SOUTHWEST makes fine use of its rural setting, creating supple atmosphere from brambles, small islands, and big, shady trees. Eduardo Nunes, the director, likes to track slowly through this environment as though his camera were an invisible participant in the action. It’s a fitting enough realization of the film’s premise, a Ray Bradbury-like fairy tale about a woman who lives her entire life, from birth to death, in a single day. This raises some interesting questions about what gives life permanence and meaning, particularly in the scenes when the heroine interacts with her own mother. Where Clarice has been unrooted in time, her mother is in the middle of a mid-life rut on the day the story takes place. Who is the unluckier woman? The one who has to live indefinitely with her grief or the one who drifts right over it?

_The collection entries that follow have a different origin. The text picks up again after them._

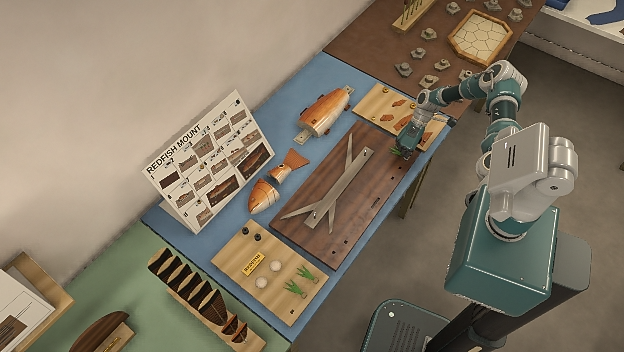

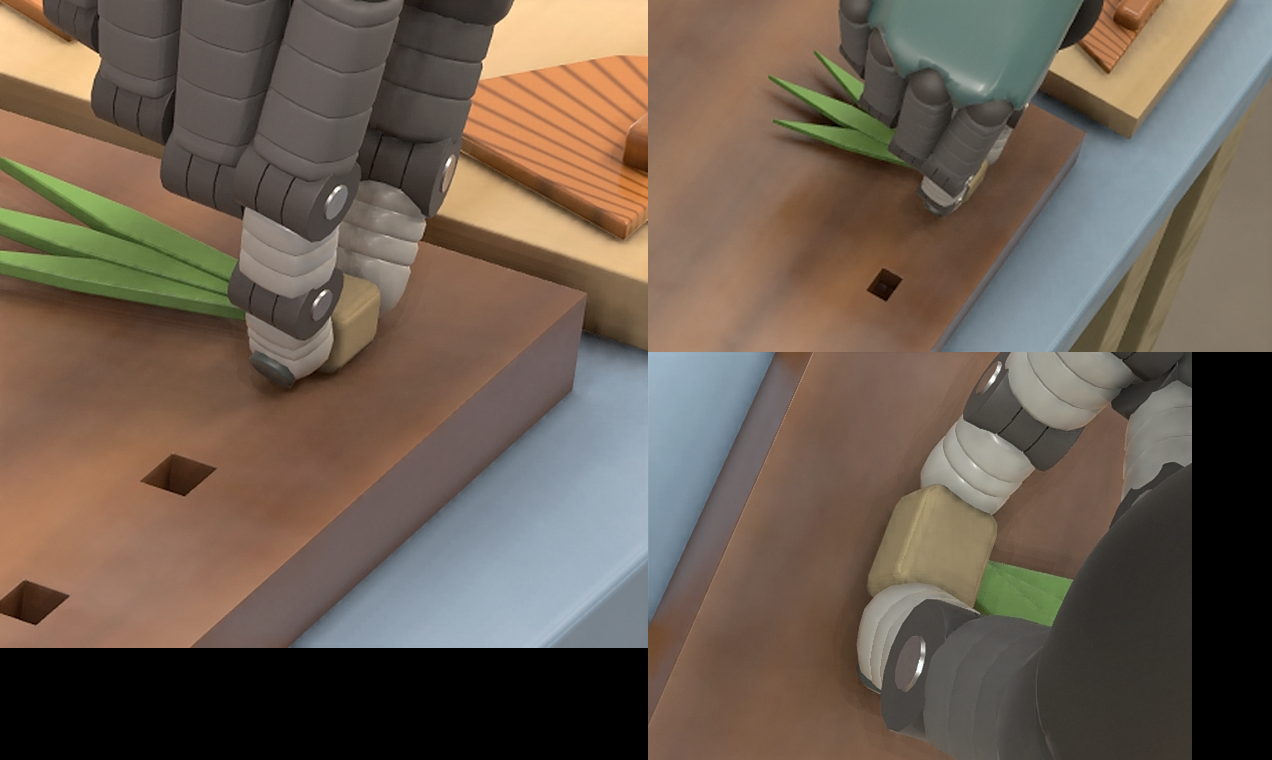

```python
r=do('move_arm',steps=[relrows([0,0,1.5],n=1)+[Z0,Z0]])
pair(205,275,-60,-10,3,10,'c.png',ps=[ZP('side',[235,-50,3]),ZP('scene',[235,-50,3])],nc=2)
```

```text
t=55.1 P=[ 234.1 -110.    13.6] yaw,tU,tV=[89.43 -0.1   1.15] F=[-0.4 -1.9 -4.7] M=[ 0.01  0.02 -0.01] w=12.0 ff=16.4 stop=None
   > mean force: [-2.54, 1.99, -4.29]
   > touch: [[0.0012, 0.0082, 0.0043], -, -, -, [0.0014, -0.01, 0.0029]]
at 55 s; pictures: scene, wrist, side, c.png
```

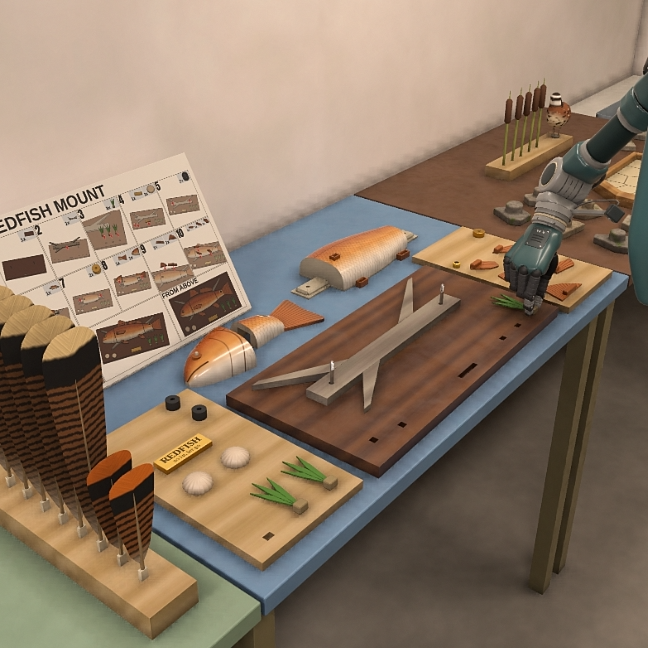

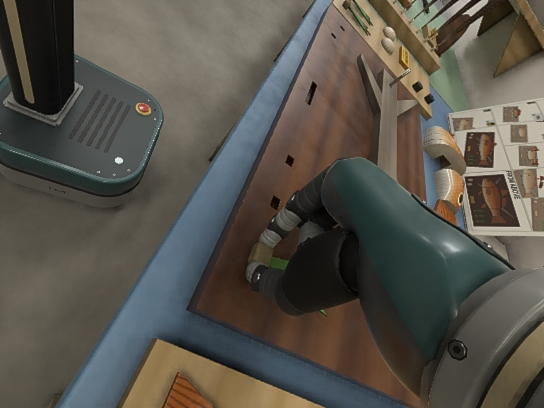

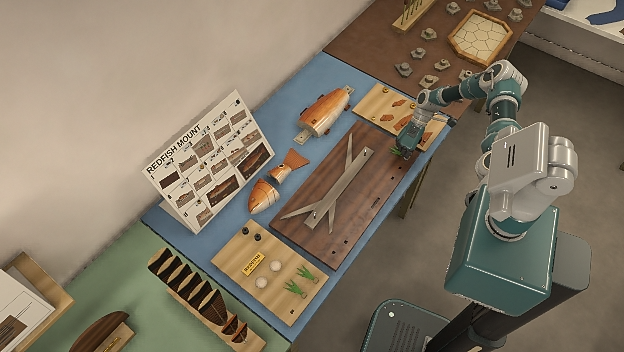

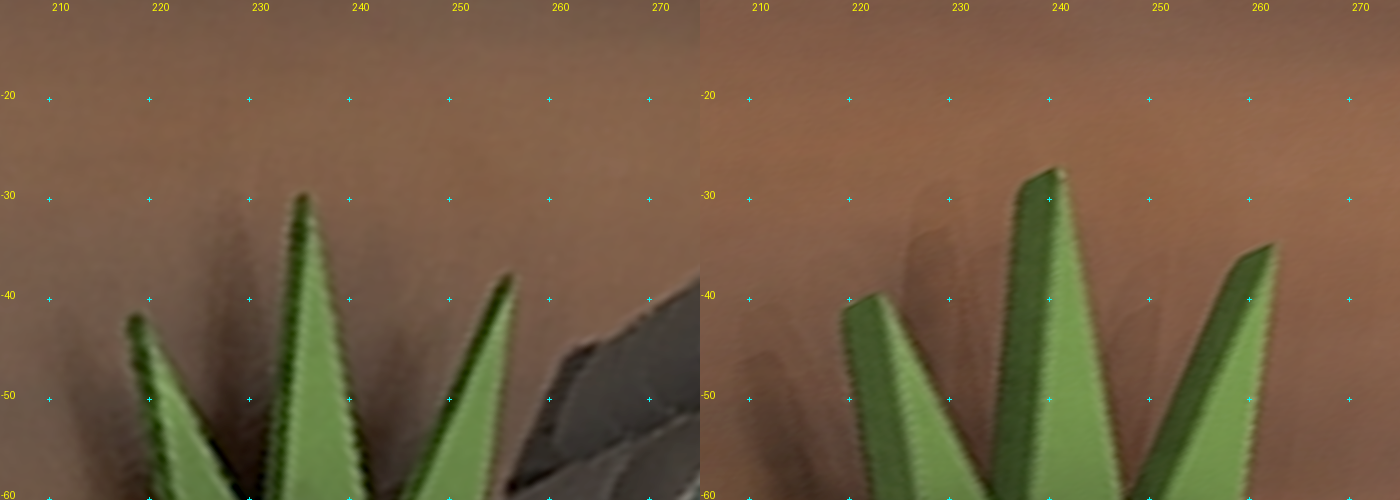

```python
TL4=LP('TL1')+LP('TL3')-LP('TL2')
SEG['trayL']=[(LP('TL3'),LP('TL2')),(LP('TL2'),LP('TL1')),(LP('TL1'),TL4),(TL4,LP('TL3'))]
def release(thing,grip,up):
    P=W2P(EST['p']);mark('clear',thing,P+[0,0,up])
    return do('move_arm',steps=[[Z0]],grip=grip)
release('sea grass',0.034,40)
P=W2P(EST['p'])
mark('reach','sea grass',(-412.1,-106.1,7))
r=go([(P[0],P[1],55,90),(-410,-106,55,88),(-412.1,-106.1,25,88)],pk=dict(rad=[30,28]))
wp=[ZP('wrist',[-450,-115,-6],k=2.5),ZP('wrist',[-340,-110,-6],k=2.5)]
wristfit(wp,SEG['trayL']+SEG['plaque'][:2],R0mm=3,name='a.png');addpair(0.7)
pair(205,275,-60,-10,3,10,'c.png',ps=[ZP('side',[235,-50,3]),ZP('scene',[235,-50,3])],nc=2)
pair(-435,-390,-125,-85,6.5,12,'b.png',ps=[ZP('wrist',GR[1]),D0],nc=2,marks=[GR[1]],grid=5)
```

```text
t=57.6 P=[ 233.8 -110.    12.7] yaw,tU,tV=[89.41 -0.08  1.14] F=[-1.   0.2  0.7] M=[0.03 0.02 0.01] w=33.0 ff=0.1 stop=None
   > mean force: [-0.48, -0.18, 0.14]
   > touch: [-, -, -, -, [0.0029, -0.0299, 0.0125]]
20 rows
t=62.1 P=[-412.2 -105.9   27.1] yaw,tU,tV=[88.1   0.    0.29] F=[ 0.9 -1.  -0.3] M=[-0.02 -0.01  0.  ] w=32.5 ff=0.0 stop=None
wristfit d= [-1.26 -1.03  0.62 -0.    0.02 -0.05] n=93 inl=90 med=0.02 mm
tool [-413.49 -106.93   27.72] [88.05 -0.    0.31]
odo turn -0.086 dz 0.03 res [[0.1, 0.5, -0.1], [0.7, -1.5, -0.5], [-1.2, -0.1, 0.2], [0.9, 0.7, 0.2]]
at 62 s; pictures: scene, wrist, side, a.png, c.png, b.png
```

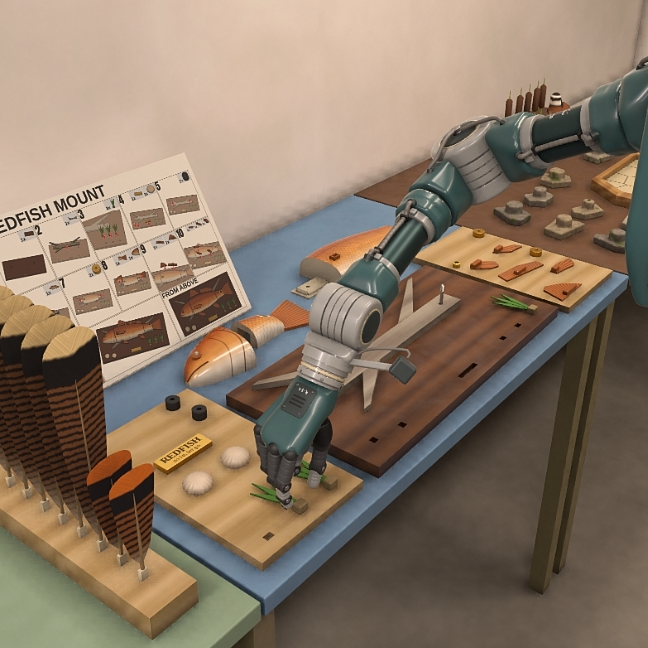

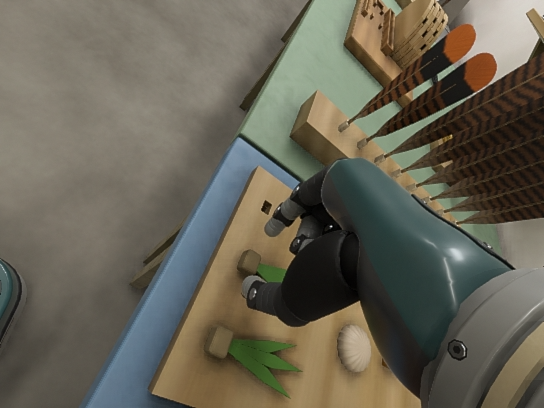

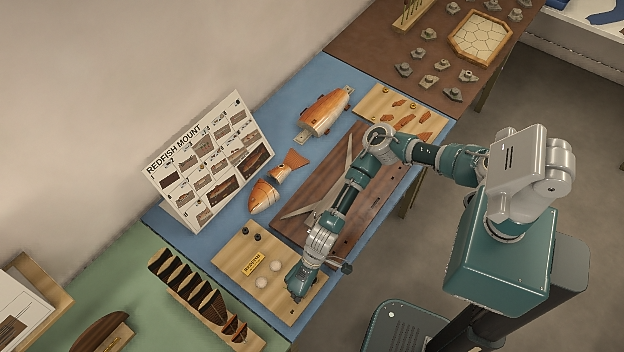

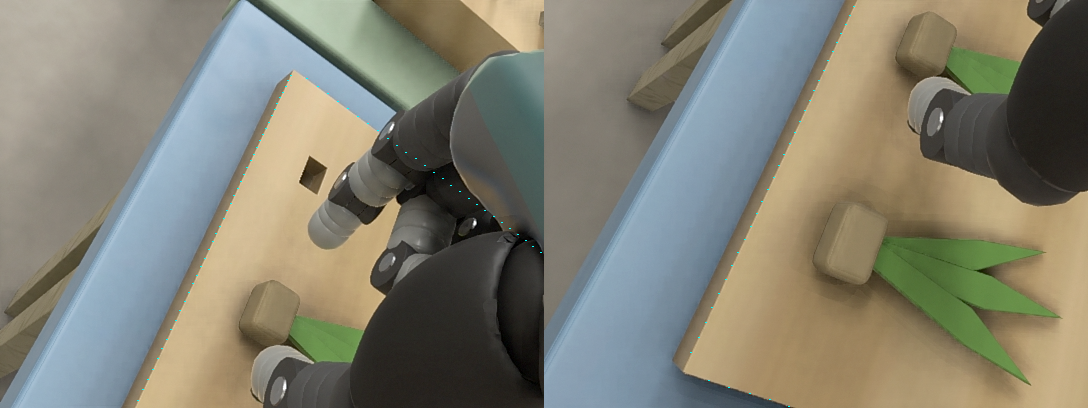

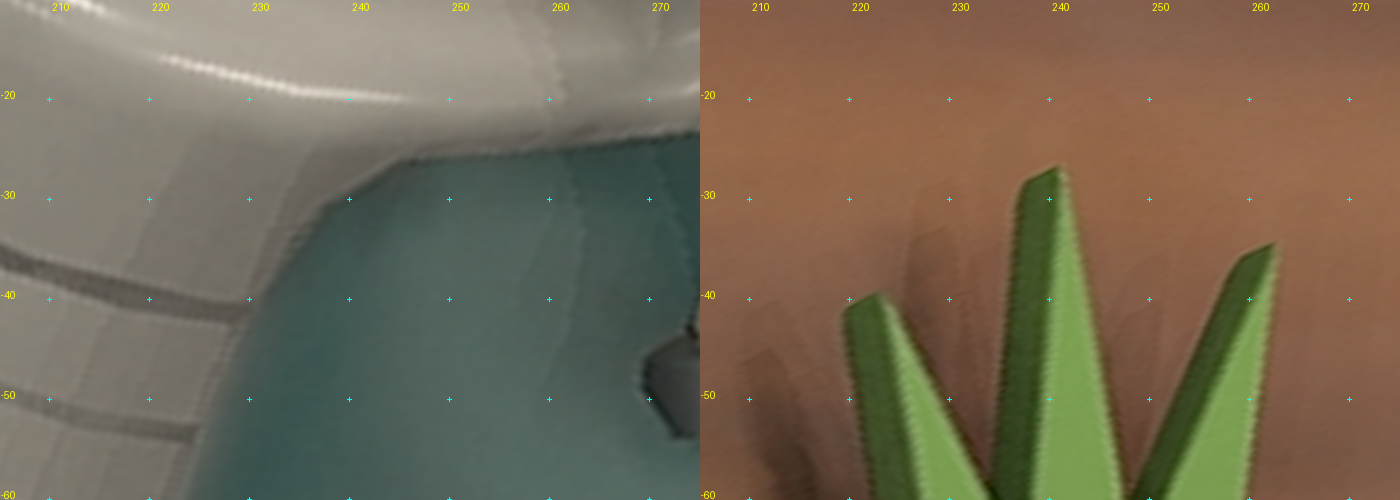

The film is at its least convincing when the characters attempt to discuss their situation: Nunes doesn’t seem particularly interested in dialogue or in giving his actors enough mannerisms to make them seem like fully observed personages. The same can be said of Karan Gour, the writer-director of CORRODE, though Gour’s attention to economic realities makes up for his awkwardness in other areas. Before the movie lapses into another retread of Polanski’s REPULSION, this provides some good insight into the lower-middle-class of Mumbai. The central couple, Chhaya and Avrind, worry constantly about improving their station in a manner that seems borne out of their environment. Avrind’s been employed now and then in the fitfully booming construction industry, but the money hasn’t given them anything to build on; Chhaya pines for motherhood, though doctors have told her she has little chance of conceiving. As Avrind foolishly attempts to start his own business (in cloth, which he knows little about), Chhaya begins to obsess over the Hindu goddess Lakshmi. She thinks Lakshmi will grant all her wishes if she can buy a large, expensive sculpture of the goddess; in the end, the obsession drives her mad. While this turn is utterly implausible (among this type of lumpenproletariat, the desire for advancement is stronger and generally more destructive than madness), it allows Gour to experiment with a lot of effects to suggest Chhaya’s mental state.